The Charges Register contains any rights that others have over the property and any covenants to which it is subject. It also contains any other registrable interests that others have in the property. This included mortgages (registered charges), home rights notices, notices to protect charging orders etc.

The register is in electronic format and for a small administration fee anyone may obtain a printed (or electronic) copy of the register for a particular title number. This copy is called an “Official Copy” and is admissible in evidence of the contents of the register to the same extent as the original. Note that it also possible to obtain a copy called a “Register View”. This is not and Official Copy and the Land Registry guarantee its accuracy.

How Do I Register a Change of Ownership?

Normally you would have solicitor to do this for you, however you would complete land registry form AP1 (for registered land) or FR1 (for unregistered land) and send this to the land registry together with any supporting documents such as the transfer deed, a mortgage deed, an SDLT5 certificate etc and the relevant fee. Fees are charged on a scale depending on the purchase price. A receipt of an application the land registry will firstly freeze the register so that no changes can be made until your application is either completed or rejected.
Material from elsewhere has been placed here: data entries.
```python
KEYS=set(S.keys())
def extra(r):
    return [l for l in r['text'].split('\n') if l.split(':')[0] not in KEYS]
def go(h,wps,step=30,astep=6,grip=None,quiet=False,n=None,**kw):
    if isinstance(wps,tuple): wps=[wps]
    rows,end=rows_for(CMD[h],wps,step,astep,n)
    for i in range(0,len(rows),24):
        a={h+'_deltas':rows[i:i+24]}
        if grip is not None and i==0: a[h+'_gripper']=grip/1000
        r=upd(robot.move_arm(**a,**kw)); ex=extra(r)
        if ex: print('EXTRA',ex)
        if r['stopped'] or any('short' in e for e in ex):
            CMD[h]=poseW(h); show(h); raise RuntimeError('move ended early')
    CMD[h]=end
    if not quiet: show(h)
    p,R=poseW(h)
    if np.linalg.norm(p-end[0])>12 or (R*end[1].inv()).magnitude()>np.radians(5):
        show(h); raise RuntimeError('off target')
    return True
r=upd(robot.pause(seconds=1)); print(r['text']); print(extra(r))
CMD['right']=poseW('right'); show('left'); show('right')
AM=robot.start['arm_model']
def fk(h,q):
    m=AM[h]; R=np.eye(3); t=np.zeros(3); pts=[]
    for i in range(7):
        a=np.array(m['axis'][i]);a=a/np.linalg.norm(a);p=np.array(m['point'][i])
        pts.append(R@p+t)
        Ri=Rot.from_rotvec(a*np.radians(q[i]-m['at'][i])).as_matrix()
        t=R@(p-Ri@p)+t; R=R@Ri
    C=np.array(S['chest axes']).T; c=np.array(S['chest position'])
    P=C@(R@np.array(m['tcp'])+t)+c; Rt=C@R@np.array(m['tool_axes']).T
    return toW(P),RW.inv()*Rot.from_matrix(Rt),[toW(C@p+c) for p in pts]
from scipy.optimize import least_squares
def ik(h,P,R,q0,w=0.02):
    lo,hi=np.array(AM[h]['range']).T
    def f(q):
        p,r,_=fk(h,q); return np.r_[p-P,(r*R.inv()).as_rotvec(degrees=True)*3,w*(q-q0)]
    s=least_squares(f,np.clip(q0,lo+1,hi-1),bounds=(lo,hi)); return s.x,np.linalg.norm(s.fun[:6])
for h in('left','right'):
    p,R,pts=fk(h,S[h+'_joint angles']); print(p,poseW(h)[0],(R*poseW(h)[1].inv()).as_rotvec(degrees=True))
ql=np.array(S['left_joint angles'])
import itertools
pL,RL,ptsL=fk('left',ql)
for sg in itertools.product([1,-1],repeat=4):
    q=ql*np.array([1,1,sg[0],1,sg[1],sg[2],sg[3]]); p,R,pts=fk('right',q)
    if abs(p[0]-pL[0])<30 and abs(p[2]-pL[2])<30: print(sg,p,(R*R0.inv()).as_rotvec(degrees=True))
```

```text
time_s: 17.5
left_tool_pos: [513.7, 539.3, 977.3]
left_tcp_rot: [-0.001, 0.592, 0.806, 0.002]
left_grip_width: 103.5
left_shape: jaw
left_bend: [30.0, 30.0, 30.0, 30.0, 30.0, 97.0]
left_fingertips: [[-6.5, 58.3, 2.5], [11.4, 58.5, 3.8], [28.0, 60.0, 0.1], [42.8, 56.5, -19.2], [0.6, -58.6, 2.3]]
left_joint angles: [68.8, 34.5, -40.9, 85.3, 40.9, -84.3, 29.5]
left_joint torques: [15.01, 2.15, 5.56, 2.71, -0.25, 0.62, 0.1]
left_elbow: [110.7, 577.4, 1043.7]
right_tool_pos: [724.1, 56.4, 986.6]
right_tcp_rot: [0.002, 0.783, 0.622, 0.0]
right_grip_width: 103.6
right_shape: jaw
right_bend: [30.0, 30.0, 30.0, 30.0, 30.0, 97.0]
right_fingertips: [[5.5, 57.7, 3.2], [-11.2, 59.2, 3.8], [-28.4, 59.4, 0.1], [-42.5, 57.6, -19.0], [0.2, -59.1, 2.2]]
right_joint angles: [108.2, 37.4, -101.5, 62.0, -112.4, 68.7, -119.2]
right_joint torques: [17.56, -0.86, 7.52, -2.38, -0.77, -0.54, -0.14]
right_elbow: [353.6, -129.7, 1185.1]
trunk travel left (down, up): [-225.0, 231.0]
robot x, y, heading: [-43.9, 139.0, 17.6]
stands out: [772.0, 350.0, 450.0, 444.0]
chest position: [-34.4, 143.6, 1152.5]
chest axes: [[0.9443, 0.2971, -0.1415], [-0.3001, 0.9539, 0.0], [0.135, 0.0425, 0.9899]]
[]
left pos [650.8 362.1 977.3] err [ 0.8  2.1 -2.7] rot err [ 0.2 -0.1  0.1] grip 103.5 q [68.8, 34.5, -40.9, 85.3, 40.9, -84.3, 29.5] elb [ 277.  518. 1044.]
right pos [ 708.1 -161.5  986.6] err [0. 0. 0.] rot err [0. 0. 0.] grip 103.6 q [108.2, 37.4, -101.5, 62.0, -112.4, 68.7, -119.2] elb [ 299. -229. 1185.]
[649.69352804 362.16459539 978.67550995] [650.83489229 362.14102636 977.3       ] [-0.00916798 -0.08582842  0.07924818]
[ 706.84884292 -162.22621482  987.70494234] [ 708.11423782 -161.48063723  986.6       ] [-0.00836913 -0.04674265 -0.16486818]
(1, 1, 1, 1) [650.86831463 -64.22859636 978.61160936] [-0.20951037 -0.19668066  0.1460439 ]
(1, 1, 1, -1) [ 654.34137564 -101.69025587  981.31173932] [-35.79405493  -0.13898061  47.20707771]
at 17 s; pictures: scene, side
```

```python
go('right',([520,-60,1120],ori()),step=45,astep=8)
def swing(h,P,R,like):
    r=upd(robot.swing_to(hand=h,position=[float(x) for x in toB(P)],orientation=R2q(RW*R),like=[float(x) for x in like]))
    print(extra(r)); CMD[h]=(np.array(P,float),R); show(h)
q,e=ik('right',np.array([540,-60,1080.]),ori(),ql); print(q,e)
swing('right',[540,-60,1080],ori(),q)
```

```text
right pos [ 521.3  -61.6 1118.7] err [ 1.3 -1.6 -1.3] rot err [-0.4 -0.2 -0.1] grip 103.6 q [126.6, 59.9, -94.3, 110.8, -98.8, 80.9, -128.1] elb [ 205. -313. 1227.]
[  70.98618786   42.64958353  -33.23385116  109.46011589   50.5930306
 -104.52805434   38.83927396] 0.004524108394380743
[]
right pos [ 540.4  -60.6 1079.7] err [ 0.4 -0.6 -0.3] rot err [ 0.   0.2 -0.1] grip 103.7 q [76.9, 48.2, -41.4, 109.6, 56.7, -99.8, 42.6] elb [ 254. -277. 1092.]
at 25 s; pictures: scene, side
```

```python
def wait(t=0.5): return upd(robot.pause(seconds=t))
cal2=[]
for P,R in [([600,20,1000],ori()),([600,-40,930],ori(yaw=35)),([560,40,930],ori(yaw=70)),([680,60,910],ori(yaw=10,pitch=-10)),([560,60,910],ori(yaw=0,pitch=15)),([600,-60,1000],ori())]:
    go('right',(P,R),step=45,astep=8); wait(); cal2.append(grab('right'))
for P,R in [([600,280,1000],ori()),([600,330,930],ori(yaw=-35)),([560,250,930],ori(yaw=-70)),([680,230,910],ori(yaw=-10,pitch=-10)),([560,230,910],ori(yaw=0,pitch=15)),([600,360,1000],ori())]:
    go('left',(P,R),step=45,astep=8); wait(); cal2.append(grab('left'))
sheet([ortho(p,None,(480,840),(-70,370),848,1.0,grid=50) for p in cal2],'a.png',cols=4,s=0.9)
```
If they are happy with the application they will amend the register and send you an Official Copy by way of confirmation. Alternatively they may raise one or more “requisitions”. For example they may ask you to clarify something which is unclear or supply a document which appears to be missing. If the application is “substantially defective”, perhaps because you are applying to register a transfer but don’t include the transfer deed, they will reject it and will return it to you. You will then need to correct and re-submit the application.

What if there is an Error on the Register?

As mentioned above, you are indemnified against any mistakes on the register. This means that if, as a result of an error made on the register by land registry, you have suffered a loss, and you should be entitled to be compensated.

If the error is minor, a misspelled name or address for example, you can apply to the land registry to rectify it. They may or may not need documentary evidence, for example a passport in respect of a misspelled name. If there is an error which has resulted from a mistake on the application for registration you should contact the solicitor which acted for you and ask him to address it. It may be that an additional fee will need to be paid.